Re-positioning an Environmental Response
Leaders in the field of science, energy, and advocacy have already responded to these immediate moves to curtail climate change policy. More than 800 Earth scientists and energy experts in forty-six U.S states have penned an open letter to President Trump urging to take key steps to address climate change, while Greenpeace and other NGOs have condemned strongly this assault on climate change policy and will advocate its necessity to the new administration. As individuals we need to start investing further in recycling, in fairtrade products, in our diet, in renewable energies in our homes, in renewable products to replace fossil fuel dependant ones, in supporting a carbon tax, in reducing our energy usage, in bikes rather than cars, and in getting politically involved. There are so many ways to get involved that make a difference.
The business sector can really drive these differences further, with many companies springing up around the world. Products such as Tesla’s solar roof are the beginning of the low carbon footprint home, along with large-scally business developments such as the Noor Concentrated Solar Power complex in Morocco ensuring 42% of energy comes from renewables by 2020 for the country. These projects show that green energy is a reliable investment, and one that will flourish exponentially.
Jobs, Jobs, Jobs
It is a global movement, and others are not waiting around. The International Renewable Energy Agency (ERENA) in its 2016 report stated that in the U.S there are more people working in renewable energies than in oil, gas and coal combined at 769,000, while in China the figure is at over 3.5 million. ERENA estimates that at current trends if countries honour their Paris Agreement pledges then jobs in the sector will triple to 24 million by 2030. Jobs jobs jobs as President Trump would say. Studies such as this must encourage advocacy and lobbying of U.N Ambassador Haley and other members of the cabinet such as Scott Pruitt and Rick Perry. Perry may be more open to the idea due to his support of wind power in the state of Texas as its former governor. Even as a climate denier and fossil fuel enthusiast, Perry saw the value in the industry due to the explosion of jobs in Texas in the wind sector. Like many of his colleagues Perry lacks a basic scientific understanding of climate change, but his interest is in jobs and the economy, and the linkage between renewable energies and jobs is something no one can deny, try hard as they might.

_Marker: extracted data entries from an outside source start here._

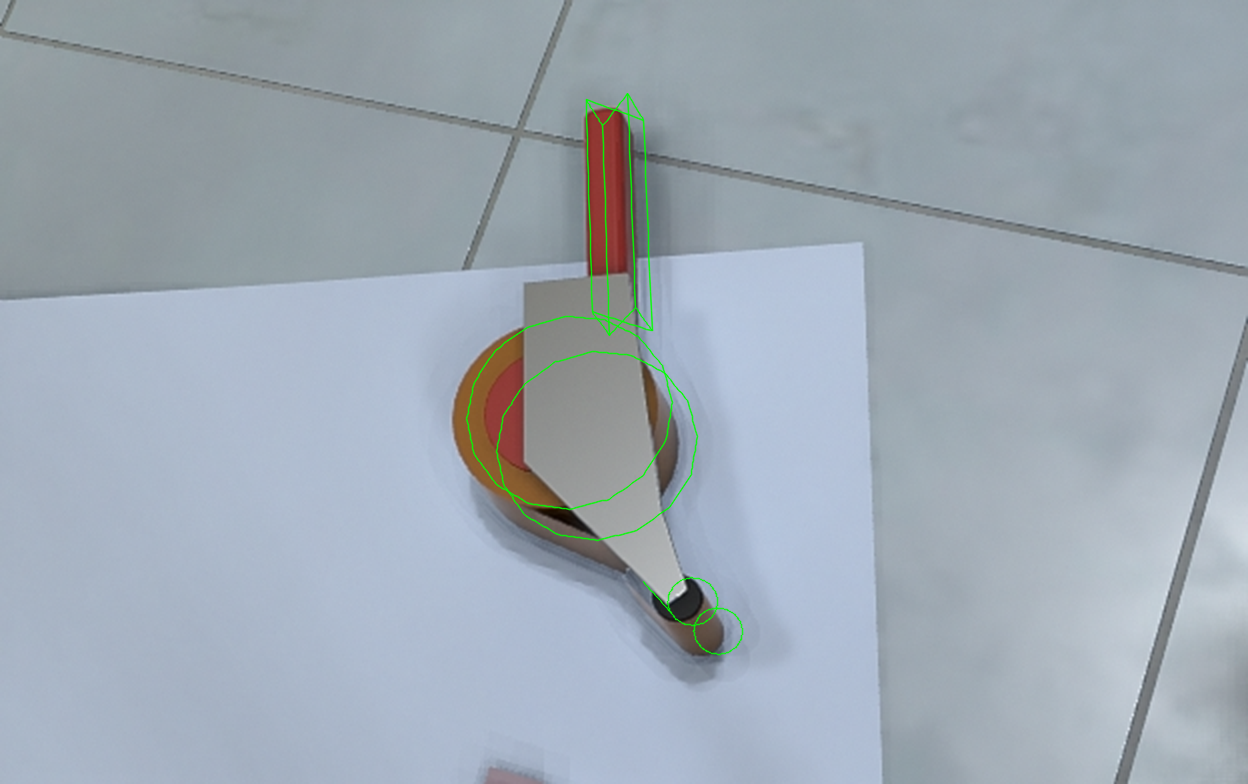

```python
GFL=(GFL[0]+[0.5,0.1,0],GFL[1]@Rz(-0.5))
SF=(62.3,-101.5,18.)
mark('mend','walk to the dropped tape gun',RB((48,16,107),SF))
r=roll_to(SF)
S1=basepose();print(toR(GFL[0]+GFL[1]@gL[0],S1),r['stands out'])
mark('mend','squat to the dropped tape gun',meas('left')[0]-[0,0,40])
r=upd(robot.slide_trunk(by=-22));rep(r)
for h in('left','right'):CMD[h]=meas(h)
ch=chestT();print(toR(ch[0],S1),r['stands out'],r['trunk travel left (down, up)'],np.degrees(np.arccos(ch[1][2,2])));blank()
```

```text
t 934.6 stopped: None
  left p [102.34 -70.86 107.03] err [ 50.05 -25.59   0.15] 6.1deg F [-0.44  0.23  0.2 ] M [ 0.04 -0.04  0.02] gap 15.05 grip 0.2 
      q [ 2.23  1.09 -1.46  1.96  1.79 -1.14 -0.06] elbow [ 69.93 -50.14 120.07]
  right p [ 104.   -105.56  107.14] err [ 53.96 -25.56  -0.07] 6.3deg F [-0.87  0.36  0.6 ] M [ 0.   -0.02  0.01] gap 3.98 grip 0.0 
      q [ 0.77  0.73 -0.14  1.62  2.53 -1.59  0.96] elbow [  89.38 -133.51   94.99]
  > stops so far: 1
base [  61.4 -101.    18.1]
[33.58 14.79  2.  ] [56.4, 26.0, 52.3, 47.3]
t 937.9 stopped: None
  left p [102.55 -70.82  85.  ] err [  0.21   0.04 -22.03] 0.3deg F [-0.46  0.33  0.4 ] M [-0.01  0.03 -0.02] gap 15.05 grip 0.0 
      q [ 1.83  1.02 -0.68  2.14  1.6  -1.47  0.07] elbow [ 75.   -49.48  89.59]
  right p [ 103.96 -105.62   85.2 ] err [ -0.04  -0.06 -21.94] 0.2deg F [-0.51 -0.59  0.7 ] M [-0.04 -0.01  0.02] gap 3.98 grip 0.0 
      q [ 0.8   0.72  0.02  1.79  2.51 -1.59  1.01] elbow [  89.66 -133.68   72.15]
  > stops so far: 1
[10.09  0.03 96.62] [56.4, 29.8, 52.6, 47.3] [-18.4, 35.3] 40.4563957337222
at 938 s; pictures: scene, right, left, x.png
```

For the continuation of efforts to tackle climate change, there are too many jokers in this pack. They may be successful on other policies in their term, but climate change policy will undoubtedly suffer and be made obsolete. The information page on climate change achievements to date on the White House’s website was removed at 11:59am the moment Trump took his oath of office on his inauguration day. No mention of climate change on the White House website remains, and there is a blanket ban on EPA employees communicating with the media. It is the unfortunate prerogative of advocacy groups, businesses and citizens to drive the issue of climate change forward for the next four years to ensure it doesn’t become part of the rhetoric Trump is espousing. Climate change cannot be discarded, fossilised or alternated by fake facts so as to de-legitimise its crucial importance. Trump tower will stay above the sea level, but the rest of us won’t.